球状の石英ガラス粉を原料に使用して、光や流体を透過する開気孔型の多孔質材料を開発しました。
樹脂に比べて耐熱性に優れ、金属に比べて耐熱性や耐薬品性・耐食性に優れており、アルミナ等のセラミックスと比べて純度が高く、熱衝撃にも強い材料です。
開気孔であるため、気体や液体を透過します。
形状自由度が高く、円板(φ300mmまで可能)や円筒形状を製造することが出来ます。また、石英ガラス緻密体との溶接・接合により複合部品を製造することも出来ます。

石英ガラス多孔体の製品イメージ

石英ガラス多孔体製品例(円盤形状)

機能・特徴

耐熱性、耐熱衝撃性
球状の高純度石英ガラス粉から作られた石英ガラス多孔体は、高い耐熱性を持ち、熱衝撃にも強い材料です。1000℃の高温環境にも耐えることができ、酸化雰囲気でも安定して使用可能です。またセラミックスや一般のガラスでは破損してしまうような急熱急冷にも耐えることができます。
熱伝導特性、熱膨張特性
高純度石英ガラス多孔体の熱伝導率は非常に低いため、断熱性に優れています。
また、石英ガラスの熱膨張率は非常に低く、温度変化による寸法変化を低く抑えることができます。
耐薬品性、耐食性
高純度石英ガラス多孔体は、酸やアルカリに強く、樹脂や金属が使えなかった過酷な環境下でも使用する事が出来ます。
ただし、フッ酸や300℃以上のリン酸とは反応します。
光透過性、拡散性
透明な石英ガラス粉を原料としているため、アルミナ等のセラミック多孔体と違って、光を透過します。ただし多孔質のため、散乱光での透過ですので、見た目には白色で、不透明です。

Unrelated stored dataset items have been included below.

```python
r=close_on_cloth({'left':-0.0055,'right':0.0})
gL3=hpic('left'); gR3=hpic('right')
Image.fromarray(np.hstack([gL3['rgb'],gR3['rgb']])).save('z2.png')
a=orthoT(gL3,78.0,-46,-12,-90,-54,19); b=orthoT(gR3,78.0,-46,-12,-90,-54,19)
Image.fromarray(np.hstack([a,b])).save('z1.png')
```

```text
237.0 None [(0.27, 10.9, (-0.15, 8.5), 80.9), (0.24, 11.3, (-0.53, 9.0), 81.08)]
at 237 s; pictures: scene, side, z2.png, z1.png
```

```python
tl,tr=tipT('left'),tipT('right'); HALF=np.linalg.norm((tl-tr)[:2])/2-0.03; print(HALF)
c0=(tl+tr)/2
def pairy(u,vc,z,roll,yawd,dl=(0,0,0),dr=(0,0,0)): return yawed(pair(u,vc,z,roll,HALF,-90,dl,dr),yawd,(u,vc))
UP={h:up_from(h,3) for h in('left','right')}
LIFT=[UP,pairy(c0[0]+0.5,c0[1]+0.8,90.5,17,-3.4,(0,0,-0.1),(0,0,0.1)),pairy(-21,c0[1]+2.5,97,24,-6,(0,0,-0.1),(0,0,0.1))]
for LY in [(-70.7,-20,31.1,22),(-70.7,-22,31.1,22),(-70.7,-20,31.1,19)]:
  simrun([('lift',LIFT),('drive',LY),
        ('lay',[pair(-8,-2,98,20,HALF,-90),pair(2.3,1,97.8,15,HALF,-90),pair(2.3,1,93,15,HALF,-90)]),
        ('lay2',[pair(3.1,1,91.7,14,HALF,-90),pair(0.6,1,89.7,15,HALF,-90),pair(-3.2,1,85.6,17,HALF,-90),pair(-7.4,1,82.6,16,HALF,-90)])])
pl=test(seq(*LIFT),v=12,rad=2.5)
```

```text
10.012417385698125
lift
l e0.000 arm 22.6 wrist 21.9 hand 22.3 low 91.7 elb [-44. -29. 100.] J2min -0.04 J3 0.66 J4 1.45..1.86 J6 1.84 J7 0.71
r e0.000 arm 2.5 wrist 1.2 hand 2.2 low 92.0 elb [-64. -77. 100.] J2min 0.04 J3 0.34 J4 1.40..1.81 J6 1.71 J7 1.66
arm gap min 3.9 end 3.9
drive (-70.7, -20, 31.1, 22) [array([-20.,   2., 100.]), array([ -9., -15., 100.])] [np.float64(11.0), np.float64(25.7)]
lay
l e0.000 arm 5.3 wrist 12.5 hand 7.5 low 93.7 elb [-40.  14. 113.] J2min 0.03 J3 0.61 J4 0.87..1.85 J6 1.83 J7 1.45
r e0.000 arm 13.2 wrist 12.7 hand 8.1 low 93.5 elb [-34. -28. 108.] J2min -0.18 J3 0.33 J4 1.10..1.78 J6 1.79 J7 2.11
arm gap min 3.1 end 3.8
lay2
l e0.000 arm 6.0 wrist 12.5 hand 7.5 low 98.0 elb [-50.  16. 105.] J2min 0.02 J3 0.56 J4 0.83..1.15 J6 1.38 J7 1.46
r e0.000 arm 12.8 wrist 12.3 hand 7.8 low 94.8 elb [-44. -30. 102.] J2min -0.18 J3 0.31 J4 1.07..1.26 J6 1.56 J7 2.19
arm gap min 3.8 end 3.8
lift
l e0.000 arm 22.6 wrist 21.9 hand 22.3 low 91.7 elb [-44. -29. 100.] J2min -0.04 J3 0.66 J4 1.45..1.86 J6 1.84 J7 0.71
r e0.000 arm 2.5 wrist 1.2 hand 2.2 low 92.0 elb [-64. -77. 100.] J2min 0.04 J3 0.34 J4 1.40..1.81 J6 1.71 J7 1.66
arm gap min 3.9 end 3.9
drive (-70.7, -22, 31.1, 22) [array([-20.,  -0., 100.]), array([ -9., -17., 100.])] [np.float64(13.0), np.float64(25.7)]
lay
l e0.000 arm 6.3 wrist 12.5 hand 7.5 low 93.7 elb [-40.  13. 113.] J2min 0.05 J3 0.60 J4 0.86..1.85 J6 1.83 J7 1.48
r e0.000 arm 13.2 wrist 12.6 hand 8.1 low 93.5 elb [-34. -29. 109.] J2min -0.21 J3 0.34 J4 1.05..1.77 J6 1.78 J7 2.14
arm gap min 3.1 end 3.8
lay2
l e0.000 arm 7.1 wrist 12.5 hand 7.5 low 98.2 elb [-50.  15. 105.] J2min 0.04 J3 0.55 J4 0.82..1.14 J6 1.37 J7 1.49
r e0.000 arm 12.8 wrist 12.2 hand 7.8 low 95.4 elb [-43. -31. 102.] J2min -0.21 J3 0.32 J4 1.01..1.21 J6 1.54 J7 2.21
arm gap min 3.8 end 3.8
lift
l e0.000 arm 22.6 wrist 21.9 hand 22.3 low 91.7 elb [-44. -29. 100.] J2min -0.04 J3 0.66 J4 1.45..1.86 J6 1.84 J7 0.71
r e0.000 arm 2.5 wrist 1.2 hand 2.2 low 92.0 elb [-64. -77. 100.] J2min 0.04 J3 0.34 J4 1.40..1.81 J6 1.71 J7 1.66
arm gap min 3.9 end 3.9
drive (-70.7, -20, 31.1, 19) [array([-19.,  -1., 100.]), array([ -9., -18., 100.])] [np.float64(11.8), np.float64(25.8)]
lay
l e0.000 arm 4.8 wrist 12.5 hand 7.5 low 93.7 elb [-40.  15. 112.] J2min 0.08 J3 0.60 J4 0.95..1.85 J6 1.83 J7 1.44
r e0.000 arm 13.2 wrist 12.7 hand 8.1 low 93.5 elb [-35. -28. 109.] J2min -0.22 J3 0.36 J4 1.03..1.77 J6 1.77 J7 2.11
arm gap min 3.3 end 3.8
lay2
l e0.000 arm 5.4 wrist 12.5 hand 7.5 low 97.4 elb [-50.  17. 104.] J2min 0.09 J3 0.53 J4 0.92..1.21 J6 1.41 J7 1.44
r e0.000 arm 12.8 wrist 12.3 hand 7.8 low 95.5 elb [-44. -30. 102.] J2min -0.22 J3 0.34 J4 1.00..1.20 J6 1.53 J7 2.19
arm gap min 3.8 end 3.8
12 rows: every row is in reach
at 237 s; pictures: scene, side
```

光透過の実例(石英ガラス多孔体背面からライトを照射)

光拡散の実例(石英ガラス多孔体下面からレーザーを照射)

(1)全透過率スペクトル

全透過率スペクトル(例)

(2)全反射率スペクトル

全反射率スペクトル(例)

(3)透過光強度の角度依存性

透過光強度の角度依存性(例)

流体透過性
開気孔であるため、液体や気体を透過します。このためフィルターや担持体としての使用も可能です。
気孔径は、3~15μmまで対応でき、気孔率も、15~40%の範囲で対応可能です。
石英ガラス緻密体との複合化
石英ガラスとの溶接や接合をすることが出来るため、緻密体と多孔体の複合部品を作ることが出来ます。

純度
不純物の含有量が少ない合成石英ガラスを原料としており、非常に高純度です。また、石英ガラス粉を純化することで、さらに高純度な多孔体を製造することも出来ます。

材料特性

流量特性の一例(φ20x40L円筒形状)

技術解説

石英ガラス多孔体は、アルミナやジルコニア等のセラミックス材料のように粉体を焼き固めて作ります。液体に原料を混ぜたスラリーと呼ばれるものを型に流し込み、ゲルキャスト法と呼ばれる手法でスラリーをゼリーのように固めて成形します。セラミックス材料の成形においては、加圧や加温を必要とすることが多いですが、この方法では必要ありません。型の形状を工夫することで、複雑な形状でも比較的容易に製造可能です。
焼成では、一般的なガラス材料のように溶融せず、固化したスラリーを炉に入れて焼成します。高温で焼成することで、一つ一つの粒子がしっかりと結合し、強度を持った多孔体を得ることが出来ます。このため、脱粒の心配もありません。
原料の石英ガラス粉の粒度を管理することにより、気孔径や気孔率を制御することが出来ます。
また、石英ガラス粉を純化することで、さらに高純度な多孔体を製造することも出来ます。
石英ガラス多孔体は、粒子の隙間(気孔)が繋がって開気孔になっているため、液体や気体などの流体を透過することが出来ます。

用途例

フィルター、真空破壊用ディフューザー、真空チャック、触媒担体など。

用語解説

開気孔
外気と繋がった気孔。外気と繋がっていない気孔は閉気孔と呼ばれる。
ゲルキャスト
セラミックスの成形方法の一種で、鋳込み成形を進化させたもの。加圧成形などに比べて、安価に製造することが出来る。
スラリー
液体に固体粒子がまざった懸濁液で、濃厚なものをいう。
純度
物質中に含まれる主成分が占める割合。
耐熱衝撃性
急激な温度変化にどこまで耐えられるかを示す。特に水中などで急冷した際に、強度が急激に低下する温度を耐熱衝撃温度と呼び、ΔTで表すことがある。
熱膨張率
温度の上昇によって物体の長さ・体積が膨張する割合。